Его «Паркер» споткнулся на знаке вопроса, и Дьяволенок, отложив ручку в сторону, пододвинул пепельницу поближе, и закурил свой любимый суперлегкий «Винстон». Несколько месяцев назад он предпринял очередную попытку бросить курить, но из этой затеи ничего не получилось. И тогда Дьяволенок решил перейти на табак с низким содержанием никотина. Поначалу вместо одной пачки сигарет он высаживал целых две, но постепенно пришел к своей обычной норме.
Он задумчиво пускал дым кольцами и следил, как они легко выскальзывают в форточку. С кухни его позвала мать:
– Женя, обед готов! Будешь сейчас есть?
– Нет, ма, – быстро откликнулся он. – Я занят. Через полчаса.
– Борщ остынет, – сказала мать. – Придется его разогревать, а это не так вкусно…
– Нет, попозже…
– И чем это таким важным ты занят, что нельзя прерваться?
– Да уж, – хмыкнул он. – Занят!
Мать больше не звала его. Он давно уже приучил её не отрывать его от работы. Если занят – значит, занят, и точка.
«А чем, собственно, таким важным я сейчас занимаюсь? – спросил он самого себя. – И зачем пишу вот эти… мемуары? Хм! И вправду: мемуары! Зачем?»

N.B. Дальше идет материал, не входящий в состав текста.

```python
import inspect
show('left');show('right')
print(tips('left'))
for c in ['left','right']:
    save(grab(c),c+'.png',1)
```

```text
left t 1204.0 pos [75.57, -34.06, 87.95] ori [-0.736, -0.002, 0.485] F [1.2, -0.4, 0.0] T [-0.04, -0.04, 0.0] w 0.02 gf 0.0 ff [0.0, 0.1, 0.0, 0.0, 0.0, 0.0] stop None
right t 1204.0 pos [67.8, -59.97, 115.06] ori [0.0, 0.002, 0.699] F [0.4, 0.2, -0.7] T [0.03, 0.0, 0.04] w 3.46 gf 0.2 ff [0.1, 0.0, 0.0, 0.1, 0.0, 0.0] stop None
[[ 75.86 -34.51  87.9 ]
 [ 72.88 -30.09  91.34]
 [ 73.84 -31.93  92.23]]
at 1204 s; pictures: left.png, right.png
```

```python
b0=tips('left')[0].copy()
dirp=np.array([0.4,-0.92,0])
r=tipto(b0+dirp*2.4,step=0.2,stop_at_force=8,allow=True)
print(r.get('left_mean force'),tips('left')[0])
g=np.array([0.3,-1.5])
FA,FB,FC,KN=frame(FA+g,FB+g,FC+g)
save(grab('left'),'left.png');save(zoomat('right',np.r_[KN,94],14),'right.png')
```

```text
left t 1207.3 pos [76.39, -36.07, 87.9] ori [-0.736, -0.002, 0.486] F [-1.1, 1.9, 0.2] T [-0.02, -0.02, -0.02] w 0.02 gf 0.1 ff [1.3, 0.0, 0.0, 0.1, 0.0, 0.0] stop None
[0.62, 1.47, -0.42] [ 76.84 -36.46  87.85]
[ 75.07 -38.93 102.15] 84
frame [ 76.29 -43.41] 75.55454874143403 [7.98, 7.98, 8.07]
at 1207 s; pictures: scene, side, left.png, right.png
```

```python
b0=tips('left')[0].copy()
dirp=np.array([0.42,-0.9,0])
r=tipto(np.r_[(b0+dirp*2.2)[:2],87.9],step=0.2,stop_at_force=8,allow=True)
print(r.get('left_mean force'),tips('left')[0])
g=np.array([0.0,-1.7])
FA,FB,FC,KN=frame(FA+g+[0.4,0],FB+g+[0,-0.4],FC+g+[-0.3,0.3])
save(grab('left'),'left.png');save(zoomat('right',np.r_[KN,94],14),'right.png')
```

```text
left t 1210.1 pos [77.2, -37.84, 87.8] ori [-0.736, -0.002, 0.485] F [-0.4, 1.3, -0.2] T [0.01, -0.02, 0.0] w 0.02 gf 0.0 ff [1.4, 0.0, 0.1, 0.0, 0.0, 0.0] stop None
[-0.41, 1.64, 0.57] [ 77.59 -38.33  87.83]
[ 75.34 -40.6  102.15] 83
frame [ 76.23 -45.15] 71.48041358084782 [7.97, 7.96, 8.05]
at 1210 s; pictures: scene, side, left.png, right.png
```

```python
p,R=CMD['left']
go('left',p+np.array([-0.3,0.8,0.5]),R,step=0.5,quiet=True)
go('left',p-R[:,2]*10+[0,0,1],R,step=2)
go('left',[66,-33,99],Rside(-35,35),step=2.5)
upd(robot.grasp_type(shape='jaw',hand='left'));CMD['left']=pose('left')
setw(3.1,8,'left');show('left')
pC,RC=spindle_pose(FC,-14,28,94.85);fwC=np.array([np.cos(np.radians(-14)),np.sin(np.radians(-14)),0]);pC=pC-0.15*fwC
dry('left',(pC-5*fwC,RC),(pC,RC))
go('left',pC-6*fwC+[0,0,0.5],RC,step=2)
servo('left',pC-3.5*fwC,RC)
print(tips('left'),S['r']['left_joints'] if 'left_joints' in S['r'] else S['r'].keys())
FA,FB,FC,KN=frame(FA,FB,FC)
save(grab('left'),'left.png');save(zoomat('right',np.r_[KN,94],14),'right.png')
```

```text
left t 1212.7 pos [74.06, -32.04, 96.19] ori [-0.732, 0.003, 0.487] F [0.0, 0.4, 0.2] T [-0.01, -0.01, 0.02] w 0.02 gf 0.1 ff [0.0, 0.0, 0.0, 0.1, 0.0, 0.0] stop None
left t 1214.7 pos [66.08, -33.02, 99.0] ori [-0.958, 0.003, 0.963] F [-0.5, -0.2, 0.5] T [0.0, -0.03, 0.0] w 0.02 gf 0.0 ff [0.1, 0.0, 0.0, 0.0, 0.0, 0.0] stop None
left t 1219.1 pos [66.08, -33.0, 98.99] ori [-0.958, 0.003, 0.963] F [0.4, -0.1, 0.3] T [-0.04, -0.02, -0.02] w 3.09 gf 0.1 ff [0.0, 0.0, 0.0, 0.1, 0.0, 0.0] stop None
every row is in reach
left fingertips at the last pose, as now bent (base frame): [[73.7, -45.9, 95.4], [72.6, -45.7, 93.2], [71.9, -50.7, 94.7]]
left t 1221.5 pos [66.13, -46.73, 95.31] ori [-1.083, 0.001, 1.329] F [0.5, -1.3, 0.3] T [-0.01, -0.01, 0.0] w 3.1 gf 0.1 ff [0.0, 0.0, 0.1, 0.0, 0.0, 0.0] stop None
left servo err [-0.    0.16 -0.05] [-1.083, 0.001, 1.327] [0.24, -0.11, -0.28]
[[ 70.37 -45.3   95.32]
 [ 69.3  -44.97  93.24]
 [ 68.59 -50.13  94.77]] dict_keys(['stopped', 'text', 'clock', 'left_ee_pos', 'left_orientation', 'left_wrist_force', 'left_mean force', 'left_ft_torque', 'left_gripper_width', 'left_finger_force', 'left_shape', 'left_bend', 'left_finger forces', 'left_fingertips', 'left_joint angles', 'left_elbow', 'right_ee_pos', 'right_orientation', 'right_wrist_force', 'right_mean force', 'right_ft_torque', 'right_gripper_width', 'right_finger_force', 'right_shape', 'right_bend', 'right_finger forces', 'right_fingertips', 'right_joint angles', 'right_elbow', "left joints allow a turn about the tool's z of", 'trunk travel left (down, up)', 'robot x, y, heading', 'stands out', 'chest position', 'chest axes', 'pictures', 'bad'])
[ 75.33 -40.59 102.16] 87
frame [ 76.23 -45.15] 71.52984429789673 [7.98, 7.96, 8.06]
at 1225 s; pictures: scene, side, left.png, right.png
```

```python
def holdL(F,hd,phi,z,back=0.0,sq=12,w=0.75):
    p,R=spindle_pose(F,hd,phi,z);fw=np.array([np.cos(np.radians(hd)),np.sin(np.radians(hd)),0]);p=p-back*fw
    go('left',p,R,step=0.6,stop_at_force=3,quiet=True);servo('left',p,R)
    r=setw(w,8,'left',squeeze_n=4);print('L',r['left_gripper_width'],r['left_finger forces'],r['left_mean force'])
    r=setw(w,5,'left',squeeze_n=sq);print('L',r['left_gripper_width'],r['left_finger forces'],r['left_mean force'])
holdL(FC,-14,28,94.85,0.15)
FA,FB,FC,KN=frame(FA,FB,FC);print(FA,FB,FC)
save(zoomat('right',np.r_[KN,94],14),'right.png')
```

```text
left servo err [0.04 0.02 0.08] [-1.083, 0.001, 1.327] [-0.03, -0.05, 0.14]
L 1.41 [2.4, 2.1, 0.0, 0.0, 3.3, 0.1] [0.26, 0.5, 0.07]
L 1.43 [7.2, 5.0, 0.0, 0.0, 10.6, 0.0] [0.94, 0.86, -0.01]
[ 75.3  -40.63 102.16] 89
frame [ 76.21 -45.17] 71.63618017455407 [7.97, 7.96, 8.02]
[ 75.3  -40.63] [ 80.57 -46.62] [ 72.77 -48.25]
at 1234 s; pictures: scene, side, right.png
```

Он надеялся, что история, которой он жил почти два года, перенесенная на лист бумаги, заживет как бы отдельной жизнью. И это отчуждение поможет ему лучше понять самого себя. Вот эти ровные строки предложений – не просто текст, это ещё и анализ того, что было. И Дьяволенок рассчитывал, что события того душного июльского дня, разложенные по полочкам, наконец-то перестанут его мучить.
Дьяволенок хорошо помнил, что, ожидая знака от друзей, почему-то думал не о Ней, а о том, что мужчины бывают поразительно странными: в них каким-то образом сочетается цинизм, жестокость, жуткое ерничество и вечный, неисправимый романтизм. Впрочем, может быть, пошлость и скабрезность – это что-то вроде маски, прикрывающей жажду чувств и настоящей страсти?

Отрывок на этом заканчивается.